1. Stepping Inside Orient House: 22 February, 2003

… for exotic is the place where nothing is utterly ordinary(Kirschenblatt-Gimblett 1998: 48)

 

After a long ride through a rare snowstorm in Istanbul, I enter Orient House, a prestigious tourist restaurant in the Old City, expecting yet another sensory riot. In the round foyer of this chicly-renovated historic cellar, a young female receptionist in folkloric costume greets me in a familiar yet professionally distant manner. I quickly glance at the neat, clean, museum-like display of delicate latticework, earth-toned carpets, brass tables, and reverential tulip imagery. In contrast, the dining and performance space feels boisterous and alive with the European, Middle-Eastern, and Asian patrons’ chatter and their rhythmic silverware rattle. Surveying this busy crowd of between 100-120 people, I wonder why Orient House, unlike other poorly-populated tourist venues, has remained unscathed by the tourism decline brought about by the war in Iraq. The chatter quiets down once the live dinner music, Turkish nightclub art music (fasıl), begins.

 

Following this brief musical introduction, the gray-haired Master of Ceremonies struts across the raised round stage to overstate his multi-lingual welcome: from English and French to Japanese and Arabic.
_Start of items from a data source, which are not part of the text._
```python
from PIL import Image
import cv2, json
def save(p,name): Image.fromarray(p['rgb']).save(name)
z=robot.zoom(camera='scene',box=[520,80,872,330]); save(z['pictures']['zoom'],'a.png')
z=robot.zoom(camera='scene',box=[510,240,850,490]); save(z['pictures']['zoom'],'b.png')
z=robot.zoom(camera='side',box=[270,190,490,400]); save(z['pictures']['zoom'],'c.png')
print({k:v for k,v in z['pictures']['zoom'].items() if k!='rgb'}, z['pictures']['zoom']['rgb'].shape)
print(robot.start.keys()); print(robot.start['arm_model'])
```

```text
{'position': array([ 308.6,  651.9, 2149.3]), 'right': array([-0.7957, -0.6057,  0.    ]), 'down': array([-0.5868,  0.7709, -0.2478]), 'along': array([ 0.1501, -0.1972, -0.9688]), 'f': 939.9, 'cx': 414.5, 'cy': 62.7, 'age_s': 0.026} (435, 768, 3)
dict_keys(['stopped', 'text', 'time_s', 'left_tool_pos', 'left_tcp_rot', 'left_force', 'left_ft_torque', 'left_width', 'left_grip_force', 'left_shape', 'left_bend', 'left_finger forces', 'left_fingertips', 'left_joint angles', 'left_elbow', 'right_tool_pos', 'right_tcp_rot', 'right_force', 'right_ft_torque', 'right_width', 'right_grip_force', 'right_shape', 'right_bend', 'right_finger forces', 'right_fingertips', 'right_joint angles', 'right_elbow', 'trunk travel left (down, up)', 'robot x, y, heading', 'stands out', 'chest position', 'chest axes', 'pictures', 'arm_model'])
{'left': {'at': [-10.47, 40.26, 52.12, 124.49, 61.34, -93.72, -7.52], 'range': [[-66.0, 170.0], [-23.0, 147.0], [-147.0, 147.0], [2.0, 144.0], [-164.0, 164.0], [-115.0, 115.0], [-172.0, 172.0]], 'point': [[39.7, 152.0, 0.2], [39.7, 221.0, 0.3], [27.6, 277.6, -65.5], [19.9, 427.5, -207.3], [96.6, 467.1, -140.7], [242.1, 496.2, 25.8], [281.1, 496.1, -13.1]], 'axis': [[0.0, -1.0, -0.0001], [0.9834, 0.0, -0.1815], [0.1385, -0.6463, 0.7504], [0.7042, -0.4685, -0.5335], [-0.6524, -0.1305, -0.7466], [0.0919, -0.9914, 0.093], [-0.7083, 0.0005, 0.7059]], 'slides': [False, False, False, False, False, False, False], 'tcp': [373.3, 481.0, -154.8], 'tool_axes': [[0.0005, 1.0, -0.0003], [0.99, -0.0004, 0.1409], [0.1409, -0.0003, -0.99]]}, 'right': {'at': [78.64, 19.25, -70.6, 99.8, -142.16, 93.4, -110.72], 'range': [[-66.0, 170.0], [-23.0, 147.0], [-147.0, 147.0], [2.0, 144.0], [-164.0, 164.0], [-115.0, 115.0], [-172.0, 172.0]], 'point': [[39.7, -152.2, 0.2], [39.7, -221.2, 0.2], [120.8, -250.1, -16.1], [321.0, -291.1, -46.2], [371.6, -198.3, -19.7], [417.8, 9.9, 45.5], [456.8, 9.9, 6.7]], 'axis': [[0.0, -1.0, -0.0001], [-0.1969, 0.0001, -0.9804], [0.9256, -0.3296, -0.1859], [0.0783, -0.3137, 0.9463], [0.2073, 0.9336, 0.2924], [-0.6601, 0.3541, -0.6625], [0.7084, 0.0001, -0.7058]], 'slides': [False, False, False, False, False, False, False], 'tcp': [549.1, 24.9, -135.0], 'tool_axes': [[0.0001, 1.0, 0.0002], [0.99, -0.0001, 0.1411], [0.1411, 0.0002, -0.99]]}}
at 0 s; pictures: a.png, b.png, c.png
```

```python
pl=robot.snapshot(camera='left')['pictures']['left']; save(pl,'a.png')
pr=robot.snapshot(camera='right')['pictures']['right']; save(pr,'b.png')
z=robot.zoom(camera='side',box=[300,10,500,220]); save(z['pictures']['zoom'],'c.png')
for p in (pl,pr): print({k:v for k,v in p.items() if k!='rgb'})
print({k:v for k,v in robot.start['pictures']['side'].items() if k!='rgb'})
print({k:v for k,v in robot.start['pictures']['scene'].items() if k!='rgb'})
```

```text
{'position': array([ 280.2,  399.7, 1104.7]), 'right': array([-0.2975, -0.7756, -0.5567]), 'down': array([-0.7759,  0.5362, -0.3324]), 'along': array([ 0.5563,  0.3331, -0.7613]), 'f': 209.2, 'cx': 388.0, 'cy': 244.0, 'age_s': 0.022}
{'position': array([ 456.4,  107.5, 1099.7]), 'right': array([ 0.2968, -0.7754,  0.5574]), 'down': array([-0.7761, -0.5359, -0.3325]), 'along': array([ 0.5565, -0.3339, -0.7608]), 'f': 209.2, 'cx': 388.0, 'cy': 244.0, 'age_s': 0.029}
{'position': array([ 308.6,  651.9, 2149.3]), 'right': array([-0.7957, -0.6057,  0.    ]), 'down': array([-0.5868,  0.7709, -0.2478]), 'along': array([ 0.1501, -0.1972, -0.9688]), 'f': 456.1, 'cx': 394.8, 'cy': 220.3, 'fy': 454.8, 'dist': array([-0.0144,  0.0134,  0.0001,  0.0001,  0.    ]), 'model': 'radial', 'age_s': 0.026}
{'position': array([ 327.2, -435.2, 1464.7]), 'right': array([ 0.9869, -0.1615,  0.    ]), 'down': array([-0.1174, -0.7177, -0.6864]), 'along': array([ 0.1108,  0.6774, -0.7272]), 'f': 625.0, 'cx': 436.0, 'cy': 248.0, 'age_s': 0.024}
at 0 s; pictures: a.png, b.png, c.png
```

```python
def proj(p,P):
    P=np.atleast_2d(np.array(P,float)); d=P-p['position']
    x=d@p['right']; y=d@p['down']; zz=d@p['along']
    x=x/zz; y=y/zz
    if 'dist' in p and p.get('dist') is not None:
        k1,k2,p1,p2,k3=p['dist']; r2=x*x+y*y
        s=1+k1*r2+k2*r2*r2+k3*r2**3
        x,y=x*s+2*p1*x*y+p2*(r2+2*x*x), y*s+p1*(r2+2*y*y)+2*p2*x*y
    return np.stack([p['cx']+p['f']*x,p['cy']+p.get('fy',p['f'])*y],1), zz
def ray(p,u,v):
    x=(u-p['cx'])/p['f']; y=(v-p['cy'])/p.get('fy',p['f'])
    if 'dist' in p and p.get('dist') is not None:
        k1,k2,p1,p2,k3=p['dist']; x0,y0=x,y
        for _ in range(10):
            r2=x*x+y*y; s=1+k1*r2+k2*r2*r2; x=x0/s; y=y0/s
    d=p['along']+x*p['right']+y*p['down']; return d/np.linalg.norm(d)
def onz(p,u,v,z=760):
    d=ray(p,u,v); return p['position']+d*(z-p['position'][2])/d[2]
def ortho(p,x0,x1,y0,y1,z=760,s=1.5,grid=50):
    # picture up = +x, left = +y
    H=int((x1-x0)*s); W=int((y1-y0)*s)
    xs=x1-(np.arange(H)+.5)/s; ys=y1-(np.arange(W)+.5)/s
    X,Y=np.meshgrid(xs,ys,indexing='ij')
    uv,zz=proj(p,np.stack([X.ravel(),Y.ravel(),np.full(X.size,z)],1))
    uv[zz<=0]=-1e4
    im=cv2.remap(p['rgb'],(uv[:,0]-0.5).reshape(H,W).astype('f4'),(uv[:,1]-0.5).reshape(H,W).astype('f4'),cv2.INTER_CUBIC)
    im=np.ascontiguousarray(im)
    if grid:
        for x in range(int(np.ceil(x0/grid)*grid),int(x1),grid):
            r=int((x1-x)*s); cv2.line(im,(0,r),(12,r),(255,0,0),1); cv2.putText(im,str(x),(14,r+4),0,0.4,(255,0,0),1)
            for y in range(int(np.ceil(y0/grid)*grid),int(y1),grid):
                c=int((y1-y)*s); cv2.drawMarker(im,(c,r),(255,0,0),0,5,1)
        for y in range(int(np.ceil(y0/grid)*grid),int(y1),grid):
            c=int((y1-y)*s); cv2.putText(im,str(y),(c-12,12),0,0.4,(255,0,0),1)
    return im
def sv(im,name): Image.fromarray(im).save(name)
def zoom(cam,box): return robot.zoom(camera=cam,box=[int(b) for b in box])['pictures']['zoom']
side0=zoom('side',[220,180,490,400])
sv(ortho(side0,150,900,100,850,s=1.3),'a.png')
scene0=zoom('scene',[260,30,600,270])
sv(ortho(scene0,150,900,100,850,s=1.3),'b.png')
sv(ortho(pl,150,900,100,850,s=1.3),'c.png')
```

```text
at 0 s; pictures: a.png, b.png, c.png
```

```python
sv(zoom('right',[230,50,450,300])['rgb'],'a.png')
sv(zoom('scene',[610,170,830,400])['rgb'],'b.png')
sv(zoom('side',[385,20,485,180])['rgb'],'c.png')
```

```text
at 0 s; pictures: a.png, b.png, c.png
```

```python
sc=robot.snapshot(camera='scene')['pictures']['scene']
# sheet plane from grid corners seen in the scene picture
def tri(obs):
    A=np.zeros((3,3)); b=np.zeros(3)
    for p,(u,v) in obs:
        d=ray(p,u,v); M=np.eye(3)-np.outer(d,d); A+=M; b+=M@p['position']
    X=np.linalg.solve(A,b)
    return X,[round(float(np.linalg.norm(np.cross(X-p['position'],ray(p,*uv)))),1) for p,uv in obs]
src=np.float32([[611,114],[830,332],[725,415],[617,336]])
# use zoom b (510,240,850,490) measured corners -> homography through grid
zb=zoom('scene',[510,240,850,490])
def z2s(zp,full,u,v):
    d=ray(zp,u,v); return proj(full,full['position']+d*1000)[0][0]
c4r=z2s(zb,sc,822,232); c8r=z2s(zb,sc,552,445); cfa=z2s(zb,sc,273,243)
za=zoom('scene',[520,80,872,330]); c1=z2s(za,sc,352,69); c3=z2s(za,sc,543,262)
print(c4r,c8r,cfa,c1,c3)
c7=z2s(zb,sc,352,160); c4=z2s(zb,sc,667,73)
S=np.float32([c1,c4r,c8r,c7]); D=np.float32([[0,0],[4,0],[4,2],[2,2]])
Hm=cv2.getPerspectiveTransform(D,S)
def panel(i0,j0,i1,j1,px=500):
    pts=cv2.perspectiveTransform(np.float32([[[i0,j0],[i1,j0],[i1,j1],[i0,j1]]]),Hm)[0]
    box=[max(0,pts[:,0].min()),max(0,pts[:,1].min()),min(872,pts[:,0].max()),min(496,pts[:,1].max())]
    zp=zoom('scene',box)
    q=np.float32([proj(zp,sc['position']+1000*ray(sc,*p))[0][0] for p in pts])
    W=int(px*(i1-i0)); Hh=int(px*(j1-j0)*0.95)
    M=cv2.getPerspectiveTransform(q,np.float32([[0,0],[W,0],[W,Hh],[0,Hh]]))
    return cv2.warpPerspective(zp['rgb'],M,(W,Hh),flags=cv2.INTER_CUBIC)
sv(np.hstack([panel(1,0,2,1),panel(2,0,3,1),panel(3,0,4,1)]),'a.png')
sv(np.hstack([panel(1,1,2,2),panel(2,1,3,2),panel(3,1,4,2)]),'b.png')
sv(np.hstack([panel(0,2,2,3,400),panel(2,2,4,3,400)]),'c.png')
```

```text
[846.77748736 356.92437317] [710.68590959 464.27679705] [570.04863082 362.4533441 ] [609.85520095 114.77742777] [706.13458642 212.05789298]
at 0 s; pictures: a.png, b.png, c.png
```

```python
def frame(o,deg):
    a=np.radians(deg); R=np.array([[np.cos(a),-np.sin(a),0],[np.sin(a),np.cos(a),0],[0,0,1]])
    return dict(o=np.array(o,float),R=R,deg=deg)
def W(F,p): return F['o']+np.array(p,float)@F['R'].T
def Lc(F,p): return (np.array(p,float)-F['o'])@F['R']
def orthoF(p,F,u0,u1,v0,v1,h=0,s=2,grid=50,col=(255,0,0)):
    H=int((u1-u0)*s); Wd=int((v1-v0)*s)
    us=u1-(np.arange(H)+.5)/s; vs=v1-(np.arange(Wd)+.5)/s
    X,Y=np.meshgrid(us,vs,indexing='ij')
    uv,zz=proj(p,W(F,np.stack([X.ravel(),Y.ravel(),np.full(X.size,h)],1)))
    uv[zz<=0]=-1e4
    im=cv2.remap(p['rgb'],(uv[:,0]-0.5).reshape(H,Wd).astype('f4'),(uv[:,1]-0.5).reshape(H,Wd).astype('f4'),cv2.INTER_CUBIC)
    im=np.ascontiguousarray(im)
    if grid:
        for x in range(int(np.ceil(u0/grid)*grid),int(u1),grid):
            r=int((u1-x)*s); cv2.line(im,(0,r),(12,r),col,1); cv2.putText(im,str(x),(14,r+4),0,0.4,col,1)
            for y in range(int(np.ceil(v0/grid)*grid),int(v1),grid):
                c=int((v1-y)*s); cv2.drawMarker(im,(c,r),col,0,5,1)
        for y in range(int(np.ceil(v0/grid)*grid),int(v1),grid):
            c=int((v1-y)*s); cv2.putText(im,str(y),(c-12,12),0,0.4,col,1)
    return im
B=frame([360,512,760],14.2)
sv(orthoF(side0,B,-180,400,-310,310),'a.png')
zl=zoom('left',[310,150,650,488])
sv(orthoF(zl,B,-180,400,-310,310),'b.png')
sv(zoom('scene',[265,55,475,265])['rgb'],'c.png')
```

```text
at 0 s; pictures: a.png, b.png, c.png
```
In a loud bass voice matching his imperial costume, he introduces the show as “a unique, nostalgic, and authentic journey to an Ottoman past and folk traditions.” The raucous program is composed of brief vignettes common to almost all Istanbul tourist locales: regional folk dances, ranging from Aegean zeybek to Black Sea horon, interwoven with three fifteen-minute belly dance shows to mostly recorded music, with occasional singing and commentary by the MC. Continuous animation, live music for most genres, and an onstage parade of Turkish costume and food, however, are unique to this establishment. [3] The audience’s engagement and applause as well as the MC’s commentary and the venue’s advertisements say it loud and clear: belly dance is the main attraction at this locale. [4] As elsewhere, the sensual and ethnic belly dance performances at the Orient House help commercialize embodied native culture as they authenticate and concretize an imaginary Oriental space. [5]

 

Of all the stars, the last dancer, Birgül is not only the most coveted, but also the most controversial. Birgül, unlike other dancers at and beyond Orient House, prefers live music performance and she exerts significant control over her musicians. Directing her witty and raunchy physical humor at eager tourists and musicians, this dancer also playfully embraces and challenges gender stereotypes about belly dancers’ alleged immodesty. Here I revisit her uniquely assertive performance to highlight the artistic - kinetic and auditory - as well as socio-economic negotiations among the dancers, musicians, and audience in and beyond the performance space. In so doing, I take up three lines of inquiry. First, what does Birgül’s performance reveal about the aesthetic tools that musicians and experienced belly dancers deploy in structured improvisation? By detailing the sonic and kinetic dialogue in one particular performance, I reconfigure the dancer’s body as a powerful musical instrument whose power resides not only with artistic fluency, but also with market and nonmarket exchanges in the broader entertainment sector. Second, by treating Birgül’s performance as socially atypical, I explore both the causes and consequences of power-saturated conflicts between dancers and musicians within and beyond live performance: how Rom identity, gender distinctions, and socio-economic capital intersect to heighten or remedy inequality among performers. Third, by incorporating the views of musicians, agents, and other dancers, I inquire as to what extent Birgül’s sexual and artistic agency diverges from the norm.